The Party

It started at 1pm the party, just 4 of us and my voice coming and going. Despite everything we were having a laugh. I can’t even say what started it or what was even said, I wasn’t even drunk, but it’s all a blur now.

Suddenly I was sitting on my own in the garden smoking after more than 10 years. She was crying and in someone else’s bed, then I was watching Fright Night while standing alone waiting for a taxi. All the while receiving texts to ‘please go’.

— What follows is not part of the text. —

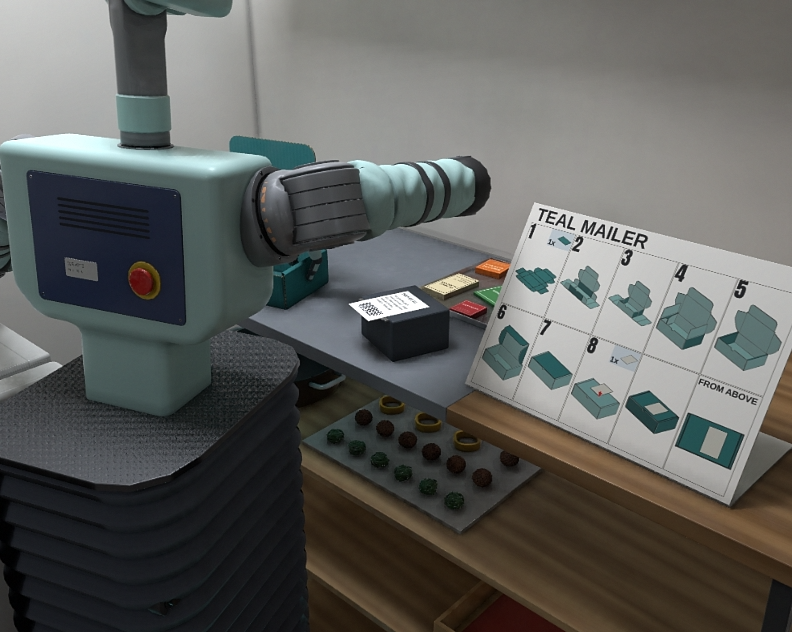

I eventually did and came home and sobbed for hours curled up in as small a ball as I could get. Then I lay all night listening to my heart beating and wondering if this was the rest of my life, all alone. Boxing day 5 years and 1 day after she asked me to marry her we were both very broken. She came home and then began the onslaught. What had she done, what was going to happen next, what a waste….

I sat and said not very much, I was exhausted and just wanted to sleep and couldn’t. I nodded off a few times until she lay on the opposite couch and lay staring at me! I get it I really do, I’ve hurt her, but where has she been when it’s been so bad I’ve been crying on buses. She cried and sobbed and then sobbed a lot more all day. Even in the bedroom I could hear her, it was heart wrenching and I can’t do it again today.

I’m in one of the spare rooms now and hear her up with the kettle on, she was meant to go back to work today and hasn’t! I can’t heal her pain and make it all better I don’t love her anymore. I need other things as does she. I need a Mistress, she needs a lover, neither of us fit each other any more. How sad is that?!

And now? Now she is texting me saying she would be better off dead! How do I deal with that, how do I deal with all her anger. She thinks I’ve stolen everything from her.